……っぽい。
困ったような、悲しそうな顔で小さく笑うと、大丈夫だからと言う私の制止も虚しく、私を連れて病院の外へ出るや否や香久山さんに電話をかけ、何やら相談事を始めてしまった。
いや、本当にもう大丈夫だから--笠松が香久山さんと話している間、何度も喉から出かかったその台詞を、そのたびに私は飲み下す。
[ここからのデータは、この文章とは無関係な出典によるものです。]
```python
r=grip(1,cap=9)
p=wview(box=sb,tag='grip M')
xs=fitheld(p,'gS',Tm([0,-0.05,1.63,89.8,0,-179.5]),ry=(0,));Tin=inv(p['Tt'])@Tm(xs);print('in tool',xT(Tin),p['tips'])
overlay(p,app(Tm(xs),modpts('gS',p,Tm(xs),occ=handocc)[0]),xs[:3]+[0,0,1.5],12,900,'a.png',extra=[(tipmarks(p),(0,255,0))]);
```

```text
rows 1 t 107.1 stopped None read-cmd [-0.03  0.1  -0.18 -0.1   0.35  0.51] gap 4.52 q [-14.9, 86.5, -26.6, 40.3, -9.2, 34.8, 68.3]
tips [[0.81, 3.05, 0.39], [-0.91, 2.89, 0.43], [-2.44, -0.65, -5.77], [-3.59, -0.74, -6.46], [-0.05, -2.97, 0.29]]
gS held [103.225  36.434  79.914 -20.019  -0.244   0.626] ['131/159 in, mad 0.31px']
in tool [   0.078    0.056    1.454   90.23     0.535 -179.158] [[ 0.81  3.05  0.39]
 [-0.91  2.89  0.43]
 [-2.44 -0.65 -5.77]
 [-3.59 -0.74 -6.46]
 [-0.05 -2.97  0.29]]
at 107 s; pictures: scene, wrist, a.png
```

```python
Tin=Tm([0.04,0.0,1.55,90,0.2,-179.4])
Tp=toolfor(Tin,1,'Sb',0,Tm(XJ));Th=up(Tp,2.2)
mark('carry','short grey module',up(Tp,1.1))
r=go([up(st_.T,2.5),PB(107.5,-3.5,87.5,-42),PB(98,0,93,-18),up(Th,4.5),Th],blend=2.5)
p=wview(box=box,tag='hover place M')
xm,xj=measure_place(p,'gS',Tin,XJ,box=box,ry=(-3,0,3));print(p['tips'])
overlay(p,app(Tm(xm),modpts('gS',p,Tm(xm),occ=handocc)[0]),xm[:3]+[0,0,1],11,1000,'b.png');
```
笠松の気持ちが嬉しくて、大切にしようとしてくれている想いが、電話をかける少し華奢にも見える背中からひしひしと感じられて。
「ありがと……」
言いながら、涙がこぼれた。
*
その後、香久山さんが尽力してくれたおかげで無事ビジネスホテルの一室に部屋を取ることができた笠松と私は、パリッと糊の効いたシーツの上にて、笠松に背中からぎゅーっと抱きしめられながら、ぼんやりとテレビを見ていた。
時刻は夜11時半。
あんなにてんやわんやな事が起こったのに、まだ日付が変わっていないのは奇跡に近い。
ちなみに、笠松の部屋には今夜は香久山さんがお泊まりするそうで、腕まくりで頑張ったスタミナ満点の牛肉ハンバーグも、2人分、香久山さんのお腹に収まるらしい。
惜しい気もするけれど、迷惑をかけたお詫び料がハンバーグでいいと言うのだから、香久山さんも笠松に似てやっぱりお人よしさんである。